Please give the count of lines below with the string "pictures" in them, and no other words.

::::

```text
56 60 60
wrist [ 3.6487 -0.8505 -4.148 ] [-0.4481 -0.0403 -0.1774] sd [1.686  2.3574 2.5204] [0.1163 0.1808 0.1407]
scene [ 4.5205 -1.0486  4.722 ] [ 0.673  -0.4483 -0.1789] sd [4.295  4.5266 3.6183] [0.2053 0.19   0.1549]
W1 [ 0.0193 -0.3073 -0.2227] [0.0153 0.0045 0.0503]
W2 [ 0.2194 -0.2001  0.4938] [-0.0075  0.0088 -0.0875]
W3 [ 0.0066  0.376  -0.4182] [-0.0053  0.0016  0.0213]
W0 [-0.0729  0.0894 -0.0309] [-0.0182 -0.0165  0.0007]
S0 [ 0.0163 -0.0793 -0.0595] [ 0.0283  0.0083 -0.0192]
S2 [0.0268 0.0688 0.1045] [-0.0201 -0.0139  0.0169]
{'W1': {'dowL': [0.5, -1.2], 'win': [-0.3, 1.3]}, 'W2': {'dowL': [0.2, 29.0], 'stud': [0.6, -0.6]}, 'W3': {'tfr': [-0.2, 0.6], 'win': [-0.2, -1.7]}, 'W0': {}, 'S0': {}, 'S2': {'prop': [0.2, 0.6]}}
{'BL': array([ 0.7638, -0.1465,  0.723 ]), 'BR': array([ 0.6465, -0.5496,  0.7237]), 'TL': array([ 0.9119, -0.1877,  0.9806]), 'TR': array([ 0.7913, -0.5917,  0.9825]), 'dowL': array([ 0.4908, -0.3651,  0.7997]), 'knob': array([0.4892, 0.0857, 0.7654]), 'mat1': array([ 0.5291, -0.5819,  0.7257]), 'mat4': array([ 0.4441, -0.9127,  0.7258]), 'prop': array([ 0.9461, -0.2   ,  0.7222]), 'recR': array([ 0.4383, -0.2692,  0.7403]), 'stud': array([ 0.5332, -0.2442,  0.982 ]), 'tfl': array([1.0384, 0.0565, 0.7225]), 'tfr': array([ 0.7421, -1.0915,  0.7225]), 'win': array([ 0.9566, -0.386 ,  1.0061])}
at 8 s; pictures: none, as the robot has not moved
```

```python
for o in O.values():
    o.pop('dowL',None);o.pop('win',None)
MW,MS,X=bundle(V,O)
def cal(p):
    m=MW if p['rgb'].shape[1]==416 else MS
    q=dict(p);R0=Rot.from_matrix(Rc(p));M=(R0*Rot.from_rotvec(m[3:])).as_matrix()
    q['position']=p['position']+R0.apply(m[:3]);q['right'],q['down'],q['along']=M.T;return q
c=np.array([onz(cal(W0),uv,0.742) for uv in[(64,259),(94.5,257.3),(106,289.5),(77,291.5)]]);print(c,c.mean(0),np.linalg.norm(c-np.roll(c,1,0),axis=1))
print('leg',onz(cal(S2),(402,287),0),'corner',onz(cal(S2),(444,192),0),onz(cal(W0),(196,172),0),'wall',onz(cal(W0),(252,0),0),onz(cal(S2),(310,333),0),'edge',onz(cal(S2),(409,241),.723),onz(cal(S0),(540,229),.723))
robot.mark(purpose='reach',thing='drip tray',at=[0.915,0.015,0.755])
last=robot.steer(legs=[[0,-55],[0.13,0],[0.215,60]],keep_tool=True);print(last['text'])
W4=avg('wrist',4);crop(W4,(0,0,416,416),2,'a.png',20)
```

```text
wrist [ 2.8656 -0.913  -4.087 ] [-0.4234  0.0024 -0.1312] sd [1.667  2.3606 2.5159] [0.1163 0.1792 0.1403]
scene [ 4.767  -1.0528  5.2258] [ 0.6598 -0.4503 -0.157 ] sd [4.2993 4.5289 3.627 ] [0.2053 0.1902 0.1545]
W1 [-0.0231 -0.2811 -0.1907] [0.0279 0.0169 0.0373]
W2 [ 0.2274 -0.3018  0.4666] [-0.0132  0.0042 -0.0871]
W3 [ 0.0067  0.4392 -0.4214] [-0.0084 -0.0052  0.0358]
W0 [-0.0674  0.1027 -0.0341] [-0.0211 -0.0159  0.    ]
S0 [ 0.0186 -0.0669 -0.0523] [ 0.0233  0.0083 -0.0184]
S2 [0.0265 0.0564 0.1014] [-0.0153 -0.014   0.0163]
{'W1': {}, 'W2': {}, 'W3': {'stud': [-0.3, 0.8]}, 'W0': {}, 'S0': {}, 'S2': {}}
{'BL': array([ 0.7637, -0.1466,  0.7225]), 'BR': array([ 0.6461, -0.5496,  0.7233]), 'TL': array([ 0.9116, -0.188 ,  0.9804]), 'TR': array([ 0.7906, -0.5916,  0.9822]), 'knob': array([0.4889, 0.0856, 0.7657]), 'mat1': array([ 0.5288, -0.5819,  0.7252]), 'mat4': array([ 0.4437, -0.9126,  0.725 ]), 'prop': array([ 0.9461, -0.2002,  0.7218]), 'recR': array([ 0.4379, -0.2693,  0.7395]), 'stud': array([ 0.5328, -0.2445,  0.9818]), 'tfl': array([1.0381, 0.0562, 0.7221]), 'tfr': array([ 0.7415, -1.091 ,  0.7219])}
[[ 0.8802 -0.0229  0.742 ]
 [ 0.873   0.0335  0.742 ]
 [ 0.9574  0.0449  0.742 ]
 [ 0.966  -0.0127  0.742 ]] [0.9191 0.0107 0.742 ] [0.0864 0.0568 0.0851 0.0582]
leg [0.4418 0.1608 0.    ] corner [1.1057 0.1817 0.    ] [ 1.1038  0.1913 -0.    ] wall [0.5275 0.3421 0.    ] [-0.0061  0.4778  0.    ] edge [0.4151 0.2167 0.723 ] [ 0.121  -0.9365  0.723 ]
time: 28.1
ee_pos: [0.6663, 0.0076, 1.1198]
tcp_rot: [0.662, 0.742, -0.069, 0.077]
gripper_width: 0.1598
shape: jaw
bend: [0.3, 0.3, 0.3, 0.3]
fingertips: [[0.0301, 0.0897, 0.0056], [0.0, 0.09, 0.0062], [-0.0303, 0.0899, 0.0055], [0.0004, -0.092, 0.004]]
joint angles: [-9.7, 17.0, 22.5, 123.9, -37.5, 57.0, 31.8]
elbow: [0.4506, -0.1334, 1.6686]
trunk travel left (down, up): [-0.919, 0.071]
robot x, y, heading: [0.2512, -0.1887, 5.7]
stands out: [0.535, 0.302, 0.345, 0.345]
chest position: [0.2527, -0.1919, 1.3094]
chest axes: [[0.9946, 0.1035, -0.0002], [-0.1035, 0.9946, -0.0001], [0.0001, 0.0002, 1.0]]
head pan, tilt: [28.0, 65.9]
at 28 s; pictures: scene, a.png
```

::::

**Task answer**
2